Irish footballer (born 1998)

Simon Power (born 13 May 1998) is an Irish professional footballer who plays as a midfielder for St Patrick's Athletic. He represented Ireland at youth level.

==Club career==
===Early career===
Born in Greystones, Power started his career as a youth player for Greystones United and later played youth football for St Josephs Boys and then Cabinteely before making his senior debut for Cabinteely in August 2015 as a substitute against Finn Harps. He later signed for UCD, where he made 13 league appearances and scored one goal.

===Norwich City===
In January 2018, Power joined Norwich City on an 18-month contract following a trial period with the club.

====Dordrecht loan====
Power agreed a two-year extension to his deal in January 2019, six months before it was due to expire, and also joined Eerste Divisie side Dordrecht on loan until the end of the season. He made 10 appearances for Dordrecht and scored one goal.

====Ross County loan====
On 4 July 2019, Power joined newly promoted Scottish Premiership side Ross County on loan. On 13 July 2019 he made his debut for the club against Montrose in the Scottish League Cup. However, he was recalled by Norwich in January 2020 after making just 4 senior appearances.

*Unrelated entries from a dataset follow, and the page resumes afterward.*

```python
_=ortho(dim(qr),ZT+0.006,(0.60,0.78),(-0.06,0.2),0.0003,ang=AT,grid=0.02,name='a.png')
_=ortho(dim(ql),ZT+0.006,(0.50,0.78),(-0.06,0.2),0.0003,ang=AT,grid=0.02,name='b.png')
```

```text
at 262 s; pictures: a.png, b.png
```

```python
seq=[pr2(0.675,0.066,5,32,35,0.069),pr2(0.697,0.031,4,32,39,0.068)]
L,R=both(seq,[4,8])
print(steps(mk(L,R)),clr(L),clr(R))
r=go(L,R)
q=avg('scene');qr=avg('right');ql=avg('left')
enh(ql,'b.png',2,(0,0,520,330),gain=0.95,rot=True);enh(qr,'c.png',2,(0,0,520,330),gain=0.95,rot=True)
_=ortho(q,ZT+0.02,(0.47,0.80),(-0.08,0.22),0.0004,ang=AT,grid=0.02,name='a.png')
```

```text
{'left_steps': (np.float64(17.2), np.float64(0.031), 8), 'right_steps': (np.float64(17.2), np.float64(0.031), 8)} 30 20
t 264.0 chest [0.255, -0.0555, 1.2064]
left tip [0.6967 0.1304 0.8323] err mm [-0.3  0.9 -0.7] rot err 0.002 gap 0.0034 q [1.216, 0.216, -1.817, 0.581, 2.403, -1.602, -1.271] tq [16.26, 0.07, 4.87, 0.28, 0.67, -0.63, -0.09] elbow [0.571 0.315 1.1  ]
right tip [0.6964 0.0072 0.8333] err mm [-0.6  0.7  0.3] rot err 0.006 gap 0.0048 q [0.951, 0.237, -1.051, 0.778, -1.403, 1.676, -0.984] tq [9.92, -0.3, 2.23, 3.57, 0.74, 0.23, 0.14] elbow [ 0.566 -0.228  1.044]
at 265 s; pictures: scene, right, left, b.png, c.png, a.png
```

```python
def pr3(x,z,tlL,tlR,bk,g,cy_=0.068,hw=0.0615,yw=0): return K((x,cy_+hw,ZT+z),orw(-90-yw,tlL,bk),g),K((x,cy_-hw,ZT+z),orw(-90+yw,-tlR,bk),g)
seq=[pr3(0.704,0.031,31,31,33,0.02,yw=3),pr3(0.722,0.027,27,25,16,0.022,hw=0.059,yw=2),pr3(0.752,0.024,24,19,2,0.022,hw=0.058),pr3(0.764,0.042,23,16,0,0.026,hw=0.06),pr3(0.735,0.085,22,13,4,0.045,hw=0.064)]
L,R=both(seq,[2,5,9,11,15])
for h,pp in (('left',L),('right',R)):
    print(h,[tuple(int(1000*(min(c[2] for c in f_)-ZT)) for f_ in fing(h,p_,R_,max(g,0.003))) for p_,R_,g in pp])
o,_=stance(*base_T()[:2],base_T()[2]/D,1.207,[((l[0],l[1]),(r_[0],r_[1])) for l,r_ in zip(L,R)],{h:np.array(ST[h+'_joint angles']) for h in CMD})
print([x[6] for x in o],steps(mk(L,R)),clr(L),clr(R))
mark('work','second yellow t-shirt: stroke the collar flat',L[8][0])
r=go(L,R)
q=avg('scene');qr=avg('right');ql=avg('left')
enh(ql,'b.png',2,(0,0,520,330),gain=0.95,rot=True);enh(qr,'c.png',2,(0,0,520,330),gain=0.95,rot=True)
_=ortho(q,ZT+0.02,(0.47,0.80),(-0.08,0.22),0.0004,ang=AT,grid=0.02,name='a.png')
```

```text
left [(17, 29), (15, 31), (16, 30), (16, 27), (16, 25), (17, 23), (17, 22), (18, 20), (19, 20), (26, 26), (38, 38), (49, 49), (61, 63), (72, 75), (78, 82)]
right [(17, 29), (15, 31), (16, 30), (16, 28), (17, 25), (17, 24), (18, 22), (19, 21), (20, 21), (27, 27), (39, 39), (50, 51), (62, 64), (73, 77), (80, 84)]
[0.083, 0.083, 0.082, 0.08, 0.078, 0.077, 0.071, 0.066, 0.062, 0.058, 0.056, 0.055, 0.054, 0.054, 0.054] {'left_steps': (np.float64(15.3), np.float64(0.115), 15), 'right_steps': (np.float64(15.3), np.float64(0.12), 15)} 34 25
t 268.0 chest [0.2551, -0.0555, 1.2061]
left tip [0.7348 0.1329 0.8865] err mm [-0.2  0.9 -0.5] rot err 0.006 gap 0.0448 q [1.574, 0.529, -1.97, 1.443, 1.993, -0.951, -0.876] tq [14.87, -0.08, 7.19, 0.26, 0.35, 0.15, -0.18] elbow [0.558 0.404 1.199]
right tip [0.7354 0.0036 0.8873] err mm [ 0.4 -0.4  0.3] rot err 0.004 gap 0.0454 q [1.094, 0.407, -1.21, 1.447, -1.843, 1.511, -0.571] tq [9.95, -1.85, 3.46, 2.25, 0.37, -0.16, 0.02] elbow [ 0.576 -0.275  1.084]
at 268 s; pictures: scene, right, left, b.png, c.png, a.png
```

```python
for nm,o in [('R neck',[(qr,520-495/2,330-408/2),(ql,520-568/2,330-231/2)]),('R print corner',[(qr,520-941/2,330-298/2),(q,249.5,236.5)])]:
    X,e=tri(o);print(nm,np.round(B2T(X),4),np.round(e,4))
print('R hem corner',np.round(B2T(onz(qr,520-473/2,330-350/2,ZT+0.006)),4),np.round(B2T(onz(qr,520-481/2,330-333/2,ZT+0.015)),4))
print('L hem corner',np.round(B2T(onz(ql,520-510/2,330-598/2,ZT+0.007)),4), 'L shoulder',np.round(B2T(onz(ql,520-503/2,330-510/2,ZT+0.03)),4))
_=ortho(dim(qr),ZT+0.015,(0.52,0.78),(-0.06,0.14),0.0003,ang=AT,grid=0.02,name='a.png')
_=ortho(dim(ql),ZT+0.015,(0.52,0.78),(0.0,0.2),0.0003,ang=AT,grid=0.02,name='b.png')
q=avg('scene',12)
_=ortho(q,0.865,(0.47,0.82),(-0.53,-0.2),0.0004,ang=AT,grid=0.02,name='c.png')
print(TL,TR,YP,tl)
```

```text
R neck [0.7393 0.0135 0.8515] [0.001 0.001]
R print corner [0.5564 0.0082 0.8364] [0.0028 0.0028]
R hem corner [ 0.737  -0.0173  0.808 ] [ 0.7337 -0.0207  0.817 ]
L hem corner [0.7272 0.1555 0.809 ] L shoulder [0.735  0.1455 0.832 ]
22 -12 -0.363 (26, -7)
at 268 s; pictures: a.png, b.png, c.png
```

====Kings Lynn Town loans====
In January 2020, he joined National League North side Kings Lynn Town on loan until the end of the season. He made six appearances and scored twice as Kings Lynn were promoted to the National League.

In August 2020, he returned to Kings Lynn Town on a season-long loan. His loan was cut short in January 2021 in order to join Harrogate Town on a permanent deal, having made 13 appearances and scored two goals for the Linnets in all competitions.

===Harrogate Town===
On 18 January 2021, Power joined League Two side Harrogate Town on a free transfer. He made his first league appearance for the Sulphurites in the No. 30 shirt on 22 January 2021 in a 2–2 away draw at Salford City, and scored his first league goal on 6 February in a 3–1 win at Crawley Town.

===Shamrock Rovers===
In July 2022 Power returned home to sign for League of Ireland Premier Division club Shamrock Rovers. He made just 12 appearances, scoring 2 goals in all competitions during an injury hit 18 months at the club.

===Sligo Rovers===
On 20 December 2023, Power signed for Sligo Rovers. On 28 June 2024, Power scored both goals in a 2–0 win over his former side Shamrock Rovers at The Showgrounds. He scored 4 goals in 20 appearances during his one season at the club.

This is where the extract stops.